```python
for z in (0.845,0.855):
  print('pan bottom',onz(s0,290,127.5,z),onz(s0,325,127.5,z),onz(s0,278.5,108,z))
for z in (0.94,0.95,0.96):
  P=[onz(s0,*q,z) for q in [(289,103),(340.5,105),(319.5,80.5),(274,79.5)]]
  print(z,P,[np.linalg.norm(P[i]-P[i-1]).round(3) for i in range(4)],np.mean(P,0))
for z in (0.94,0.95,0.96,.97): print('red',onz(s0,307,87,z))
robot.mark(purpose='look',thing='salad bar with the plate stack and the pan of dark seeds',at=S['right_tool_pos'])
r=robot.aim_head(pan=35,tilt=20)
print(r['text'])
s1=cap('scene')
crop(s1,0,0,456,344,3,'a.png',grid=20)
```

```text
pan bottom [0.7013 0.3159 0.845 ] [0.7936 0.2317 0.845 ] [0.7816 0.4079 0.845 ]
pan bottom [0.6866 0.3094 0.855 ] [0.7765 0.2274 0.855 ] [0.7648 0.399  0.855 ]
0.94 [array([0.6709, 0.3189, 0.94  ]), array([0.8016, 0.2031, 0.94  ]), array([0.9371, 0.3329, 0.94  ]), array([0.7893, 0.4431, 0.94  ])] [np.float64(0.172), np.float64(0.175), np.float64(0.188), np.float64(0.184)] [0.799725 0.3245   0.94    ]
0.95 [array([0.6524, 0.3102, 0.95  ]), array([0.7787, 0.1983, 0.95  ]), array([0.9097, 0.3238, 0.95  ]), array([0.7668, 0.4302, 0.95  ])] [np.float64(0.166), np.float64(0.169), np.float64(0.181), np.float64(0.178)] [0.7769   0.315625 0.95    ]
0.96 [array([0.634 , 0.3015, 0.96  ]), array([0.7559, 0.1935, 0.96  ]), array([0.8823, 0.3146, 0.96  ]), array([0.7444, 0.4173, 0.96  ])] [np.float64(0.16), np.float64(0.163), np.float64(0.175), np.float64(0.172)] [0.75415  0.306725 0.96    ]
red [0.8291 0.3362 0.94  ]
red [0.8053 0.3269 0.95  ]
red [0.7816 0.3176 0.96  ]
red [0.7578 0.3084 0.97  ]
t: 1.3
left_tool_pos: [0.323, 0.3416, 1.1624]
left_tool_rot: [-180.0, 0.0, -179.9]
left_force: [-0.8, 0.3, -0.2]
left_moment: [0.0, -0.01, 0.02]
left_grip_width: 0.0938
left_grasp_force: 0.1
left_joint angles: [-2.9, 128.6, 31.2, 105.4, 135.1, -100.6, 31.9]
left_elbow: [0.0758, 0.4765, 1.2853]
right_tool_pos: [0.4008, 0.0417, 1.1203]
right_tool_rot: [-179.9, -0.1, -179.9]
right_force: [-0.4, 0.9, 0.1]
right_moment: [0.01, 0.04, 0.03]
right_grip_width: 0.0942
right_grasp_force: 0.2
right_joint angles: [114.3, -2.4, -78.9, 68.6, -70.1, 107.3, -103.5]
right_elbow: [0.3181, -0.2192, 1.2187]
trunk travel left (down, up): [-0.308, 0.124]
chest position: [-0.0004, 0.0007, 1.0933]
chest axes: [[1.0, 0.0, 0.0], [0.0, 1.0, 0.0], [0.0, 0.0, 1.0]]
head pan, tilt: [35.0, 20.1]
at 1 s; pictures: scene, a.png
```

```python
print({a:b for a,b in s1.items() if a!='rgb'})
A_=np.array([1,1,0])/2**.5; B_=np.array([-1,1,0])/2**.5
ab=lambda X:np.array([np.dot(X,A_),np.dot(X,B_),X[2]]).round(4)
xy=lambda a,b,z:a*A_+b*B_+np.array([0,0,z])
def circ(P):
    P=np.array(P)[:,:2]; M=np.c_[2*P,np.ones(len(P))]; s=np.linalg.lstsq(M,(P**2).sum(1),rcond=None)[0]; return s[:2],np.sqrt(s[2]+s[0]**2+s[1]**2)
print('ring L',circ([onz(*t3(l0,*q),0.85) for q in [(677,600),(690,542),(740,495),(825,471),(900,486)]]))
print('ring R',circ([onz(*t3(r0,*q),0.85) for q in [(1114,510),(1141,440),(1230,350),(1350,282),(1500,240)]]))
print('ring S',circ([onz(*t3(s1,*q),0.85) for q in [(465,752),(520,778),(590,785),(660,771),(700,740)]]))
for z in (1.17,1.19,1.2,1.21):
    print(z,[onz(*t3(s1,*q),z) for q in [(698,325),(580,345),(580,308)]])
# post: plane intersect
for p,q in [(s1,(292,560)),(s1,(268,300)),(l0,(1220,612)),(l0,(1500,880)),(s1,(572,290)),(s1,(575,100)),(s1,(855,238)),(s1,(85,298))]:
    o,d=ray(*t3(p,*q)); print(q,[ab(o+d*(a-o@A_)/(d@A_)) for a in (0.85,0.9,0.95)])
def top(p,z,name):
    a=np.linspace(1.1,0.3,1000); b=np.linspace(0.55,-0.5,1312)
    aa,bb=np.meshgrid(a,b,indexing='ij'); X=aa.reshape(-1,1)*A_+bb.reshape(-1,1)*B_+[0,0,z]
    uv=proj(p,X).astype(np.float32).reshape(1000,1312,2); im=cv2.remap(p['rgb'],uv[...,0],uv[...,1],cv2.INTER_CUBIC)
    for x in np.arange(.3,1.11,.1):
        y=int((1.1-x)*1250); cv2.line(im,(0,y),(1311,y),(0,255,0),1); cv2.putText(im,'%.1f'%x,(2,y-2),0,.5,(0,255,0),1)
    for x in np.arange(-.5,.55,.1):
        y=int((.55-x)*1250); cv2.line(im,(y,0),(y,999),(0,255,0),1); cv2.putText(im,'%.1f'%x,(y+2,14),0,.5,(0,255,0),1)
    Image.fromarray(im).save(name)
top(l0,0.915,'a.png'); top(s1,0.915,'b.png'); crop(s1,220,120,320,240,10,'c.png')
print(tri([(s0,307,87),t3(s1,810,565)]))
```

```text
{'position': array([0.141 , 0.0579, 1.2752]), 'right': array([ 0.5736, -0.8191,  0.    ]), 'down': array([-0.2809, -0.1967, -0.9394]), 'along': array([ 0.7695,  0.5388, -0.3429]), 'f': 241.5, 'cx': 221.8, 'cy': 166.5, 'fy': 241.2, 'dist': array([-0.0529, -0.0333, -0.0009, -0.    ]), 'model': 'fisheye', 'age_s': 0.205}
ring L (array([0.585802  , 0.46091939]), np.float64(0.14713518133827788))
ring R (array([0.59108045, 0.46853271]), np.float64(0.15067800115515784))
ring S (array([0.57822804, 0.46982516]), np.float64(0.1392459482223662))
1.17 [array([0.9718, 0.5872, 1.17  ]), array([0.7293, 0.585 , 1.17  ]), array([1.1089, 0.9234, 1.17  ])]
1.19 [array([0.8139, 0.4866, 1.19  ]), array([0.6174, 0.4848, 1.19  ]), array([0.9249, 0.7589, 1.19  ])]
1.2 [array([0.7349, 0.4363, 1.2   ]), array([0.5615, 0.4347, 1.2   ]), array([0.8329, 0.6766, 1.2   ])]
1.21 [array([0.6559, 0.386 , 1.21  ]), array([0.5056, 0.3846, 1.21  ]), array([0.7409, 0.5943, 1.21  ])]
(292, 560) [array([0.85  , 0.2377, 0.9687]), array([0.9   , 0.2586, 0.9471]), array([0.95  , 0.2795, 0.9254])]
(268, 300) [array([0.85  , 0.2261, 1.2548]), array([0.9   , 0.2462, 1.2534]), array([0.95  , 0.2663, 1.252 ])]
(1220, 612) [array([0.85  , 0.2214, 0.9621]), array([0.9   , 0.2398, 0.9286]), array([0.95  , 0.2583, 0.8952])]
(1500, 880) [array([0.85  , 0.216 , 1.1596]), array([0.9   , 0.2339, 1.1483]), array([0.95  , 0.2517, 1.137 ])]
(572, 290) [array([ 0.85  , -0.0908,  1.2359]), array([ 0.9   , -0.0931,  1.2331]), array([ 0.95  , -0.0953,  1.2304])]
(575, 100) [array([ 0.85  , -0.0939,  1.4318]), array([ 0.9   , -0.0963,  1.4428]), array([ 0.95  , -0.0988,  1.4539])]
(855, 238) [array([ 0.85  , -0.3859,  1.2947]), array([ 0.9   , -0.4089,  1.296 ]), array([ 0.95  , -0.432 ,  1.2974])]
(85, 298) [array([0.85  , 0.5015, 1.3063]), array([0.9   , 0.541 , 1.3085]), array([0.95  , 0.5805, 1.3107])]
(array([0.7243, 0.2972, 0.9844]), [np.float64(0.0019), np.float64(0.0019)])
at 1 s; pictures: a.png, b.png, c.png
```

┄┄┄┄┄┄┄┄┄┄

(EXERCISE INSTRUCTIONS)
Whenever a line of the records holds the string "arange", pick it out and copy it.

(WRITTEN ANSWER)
    for x in np.arange(.3,1.11,.1):
    for x in np.arange(-.5,.55,.1):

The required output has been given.